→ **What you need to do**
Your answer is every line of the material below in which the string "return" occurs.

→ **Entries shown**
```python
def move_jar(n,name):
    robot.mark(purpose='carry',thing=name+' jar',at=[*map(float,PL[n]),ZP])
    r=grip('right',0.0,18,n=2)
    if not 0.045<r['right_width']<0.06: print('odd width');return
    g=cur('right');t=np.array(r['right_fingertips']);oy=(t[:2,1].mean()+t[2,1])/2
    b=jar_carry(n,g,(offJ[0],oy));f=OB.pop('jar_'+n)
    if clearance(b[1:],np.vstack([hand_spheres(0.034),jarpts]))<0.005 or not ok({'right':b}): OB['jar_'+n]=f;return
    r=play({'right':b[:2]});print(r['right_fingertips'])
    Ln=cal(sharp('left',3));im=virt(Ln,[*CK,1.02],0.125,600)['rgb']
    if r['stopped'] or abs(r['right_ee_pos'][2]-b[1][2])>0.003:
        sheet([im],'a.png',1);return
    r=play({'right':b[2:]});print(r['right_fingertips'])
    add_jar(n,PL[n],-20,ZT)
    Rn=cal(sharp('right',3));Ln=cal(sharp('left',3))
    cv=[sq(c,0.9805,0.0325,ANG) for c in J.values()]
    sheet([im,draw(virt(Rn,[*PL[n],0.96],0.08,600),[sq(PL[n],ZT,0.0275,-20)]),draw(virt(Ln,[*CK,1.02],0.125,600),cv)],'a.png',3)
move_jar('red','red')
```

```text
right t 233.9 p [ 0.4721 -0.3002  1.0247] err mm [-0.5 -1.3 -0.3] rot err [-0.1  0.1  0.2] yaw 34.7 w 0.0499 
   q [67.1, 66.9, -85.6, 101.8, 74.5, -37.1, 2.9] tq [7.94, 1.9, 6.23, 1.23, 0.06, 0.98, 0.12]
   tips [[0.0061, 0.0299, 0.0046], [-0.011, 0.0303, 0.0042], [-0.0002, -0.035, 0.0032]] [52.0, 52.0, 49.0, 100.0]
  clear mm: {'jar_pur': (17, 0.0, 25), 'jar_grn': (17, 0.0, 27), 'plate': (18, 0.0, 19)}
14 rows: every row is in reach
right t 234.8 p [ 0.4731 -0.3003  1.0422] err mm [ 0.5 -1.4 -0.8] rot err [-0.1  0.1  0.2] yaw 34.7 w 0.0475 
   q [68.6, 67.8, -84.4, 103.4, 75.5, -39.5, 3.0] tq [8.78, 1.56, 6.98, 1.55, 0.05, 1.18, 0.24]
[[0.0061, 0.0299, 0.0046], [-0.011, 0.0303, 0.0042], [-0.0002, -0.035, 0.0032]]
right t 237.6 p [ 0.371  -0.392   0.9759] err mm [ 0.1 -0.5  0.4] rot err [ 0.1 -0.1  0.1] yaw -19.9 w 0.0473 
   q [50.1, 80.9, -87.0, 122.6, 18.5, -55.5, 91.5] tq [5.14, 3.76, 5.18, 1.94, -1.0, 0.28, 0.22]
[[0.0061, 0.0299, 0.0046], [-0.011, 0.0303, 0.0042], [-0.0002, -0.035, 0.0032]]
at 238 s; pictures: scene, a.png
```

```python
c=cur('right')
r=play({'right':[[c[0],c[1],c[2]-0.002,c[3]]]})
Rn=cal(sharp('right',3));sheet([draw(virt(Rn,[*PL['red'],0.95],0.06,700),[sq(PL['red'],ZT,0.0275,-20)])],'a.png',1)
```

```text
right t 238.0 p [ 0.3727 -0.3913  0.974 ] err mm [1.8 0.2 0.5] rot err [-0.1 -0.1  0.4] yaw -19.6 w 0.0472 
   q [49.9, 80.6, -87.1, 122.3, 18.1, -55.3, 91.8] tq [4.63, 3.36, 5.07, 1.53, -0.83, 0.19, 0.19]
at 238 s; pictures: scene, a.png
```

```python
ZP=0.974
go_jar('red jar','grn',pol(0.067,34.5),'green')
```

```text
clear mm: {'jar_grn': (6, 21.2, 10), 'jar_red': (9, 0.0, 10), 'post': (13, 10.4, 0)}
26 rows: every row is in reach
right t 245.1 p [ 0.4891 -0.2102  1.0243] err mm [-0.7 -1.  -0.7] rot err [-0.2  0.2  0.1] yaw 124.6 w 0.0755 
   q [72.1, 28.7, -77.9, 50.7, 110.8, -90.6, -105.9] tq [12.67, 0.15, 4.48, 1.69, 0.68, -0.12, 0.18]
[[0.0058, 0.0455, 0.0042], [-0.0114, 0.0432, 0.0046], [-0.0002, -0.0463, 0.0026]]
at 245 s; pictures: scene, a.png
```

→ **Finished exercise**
    if not 0.045<r['right_width']<0.06: print('odd width');return
    if clearance(b[1:],np.vstack([hand_spheres(0.034),jarpts]))<0.005 or not ok({'right':b}): OB['jar_'+n]=f;return
        sheet([im],'a.png',1);return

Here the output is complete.